The Centers for Medicare & Medicaid Services (CMS) is preparing to apply minimum medical loss ratio (MLR) requirements to providers of private Medicare plans.
CMS plans to publish a proposed Medicare MLR rule (CMS-4173-P) in the Federal Register Feb. 22.
CMS, an arm of the U.S. Department of Health and Human Services (HHS), is developing the regulations to implement a federal law that will require Medicare Advantage plans and Medicare Part D prescription drug plans to spend at least 85 percent of their revenue on health care and quality improvement efforts starting in 2014.
Plans that fail to meet the mark will have to make up the difference by sending rebate checks to enrollees.

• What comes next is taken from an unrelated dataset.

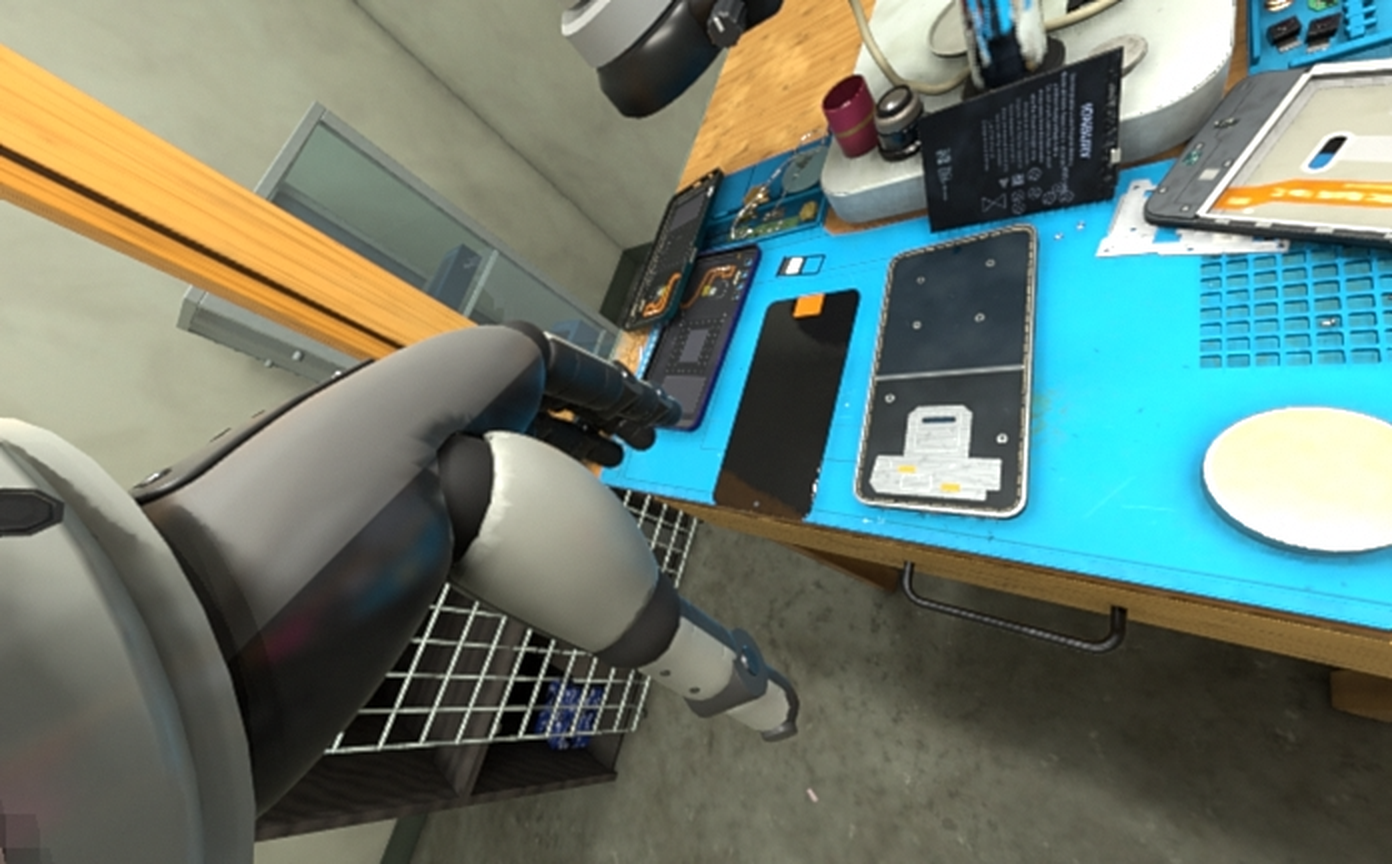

If 2014 Medicare plan revenue and benefits totals are similar to what they likely will be this year, then Medicare plans could end up paying about $858 million in rebates, officials estimated. That would amount to an average payment of about $30 to $40 per private Medicare plan enrollee.

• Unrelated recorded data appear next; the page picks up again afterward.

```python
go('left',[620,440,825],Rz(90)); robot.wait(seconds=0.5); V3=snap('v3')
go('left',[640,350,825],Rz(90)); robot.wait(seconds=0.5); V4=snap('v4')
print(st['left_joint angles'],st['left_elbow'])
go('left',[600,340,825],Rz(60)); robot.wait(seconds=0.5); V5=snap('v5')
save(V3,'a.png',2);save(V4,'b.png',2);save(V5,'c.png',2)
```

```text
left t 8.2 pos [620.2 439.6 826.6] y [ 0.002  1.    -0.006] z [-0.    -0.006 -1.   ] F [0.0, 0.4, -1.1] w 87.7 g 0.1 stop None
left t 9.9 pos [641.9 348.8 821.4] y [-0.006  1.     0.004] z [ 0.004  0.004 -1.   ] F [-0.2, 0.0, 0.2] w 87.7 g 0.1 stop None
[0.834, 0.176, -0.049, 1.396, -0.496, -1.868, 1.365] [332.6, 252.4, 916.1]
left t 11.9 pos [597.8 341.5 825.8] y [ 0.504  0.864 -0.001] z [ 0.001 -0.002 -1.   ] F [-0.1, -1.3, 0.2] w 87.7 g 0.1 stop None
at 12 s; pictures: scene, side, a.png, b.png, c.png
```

CMS officials said they are hoping the draft regulations will lower the cost and improve the quality of private Medicare plans.

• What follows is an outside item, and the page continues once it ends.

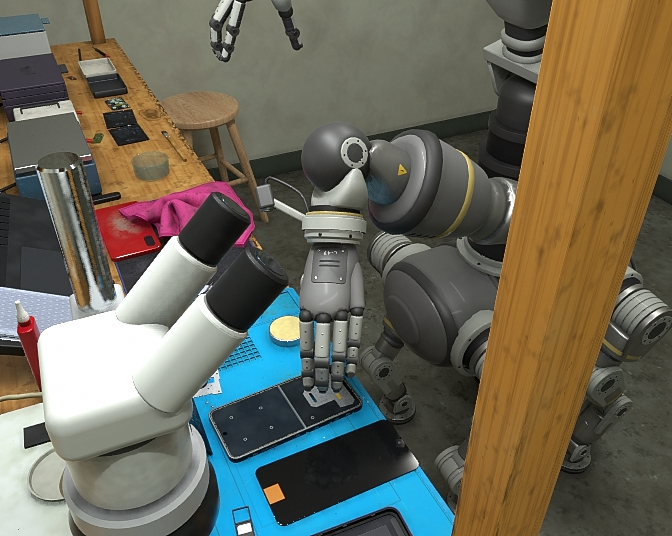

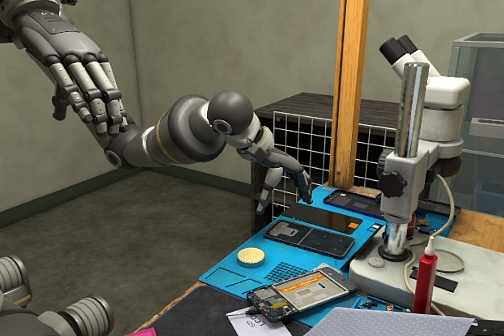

Improving MLR reporting should “help ensure that taxpayers, the federal government, and enrolled beneficiaries receive value from Medicare health plans,” CMS officials said in a discussion of the possible effects of the proposed regulations.
In a discussion of possible rebate program costs, officials said the program could cause some Medicare plans to lose money.
“They may respond by changing or reducing the number of products they offer,” officials said.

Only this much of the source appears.